A bizarre factor in Russia’s invasion of Ukraine is that most Western experts on the Russian military agreed with the Kremlin that Russia had a powerful army which would defeat Ukraine within two or three days. While there has been much analysis, including by this author, of how Russian imperial nationalist stereotypes of Ukrainians made them miscalculate, there has been no investigation of why Western experts exaggerated the strength of the Russian army and underplayed Ukraine militarily and as a resilient society.
This article launches an overdue discussion on the latter question, regarding the exaggeration of Russian military power and under-playing of Ukrainian capabilities. President Volodymyr Zelenskyy recalled that when the invasion began, ‘most people who called me – well, almost everyone – did not have faith that Ukraine can stand up to this and persevere.’ National Security and Defence Council Secretary Olexiy Danilov remembered the West believed Ukraine had, ‘almost zero chances to succeed.’
The views of experts shaped Western policymakers in two ways.
For one, since the 2014 crisis, most experts opposed the West sending arms to Ukraine. In a February 2015 survey by Foreign Affairs which asked, ‘Should the United States Arm Ukraine,’ 18 experts disagreed and only nine agreed with sending arms. Prominent among those who disagreed were scholars of Russia and Eurasia, such as Angela Stent, Anatol Lieven, Robert Legvold, Ian Bremmer, Robert Jervis, Jack Snyder, William C. Wohlforth, Mary S. Sarotte, Keith Darden, and Valerie Bunce.

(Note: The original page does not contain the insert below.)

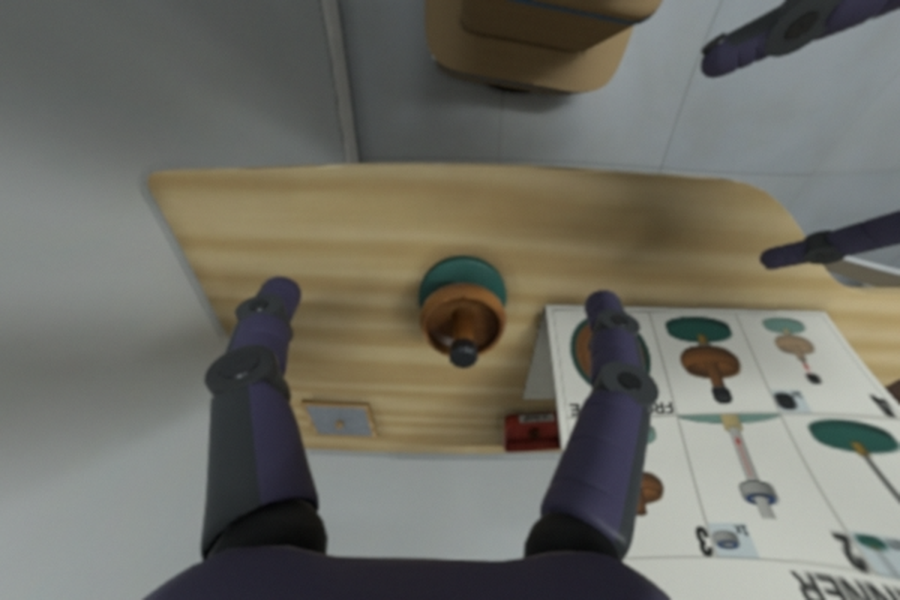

Darden, writing in New York Times, Charles A. Kupchan in Washington Post, and Stephen M. Walt in Foreign Policy all strongly opposed sending weapons to Ukraine, believing it would be a major mistake. Walt claimed sending weapons to Ukraine would be a ‘a really, really bad idea.’ Michael Kofman declared in New York Times that ‘for the U.S., arming Ukraine could be a deadly mistake.’
Realists such as Rajan Menon, Eugene Rumer, John J. Mearsheimer, and Samuel Charap were even more adamantly opposed to supplying weapons to Ukraine. Charap wrote in Foreign Policy that sending arms would not make any difference anyway, as Ukraine would be defeated by Russia. Charap went on to call for Western restraint (which Ukrainians and others viewed as appeasement) toward Russia, and for Ukraine to agree to territorial compromises by forgoing its territorial integrity.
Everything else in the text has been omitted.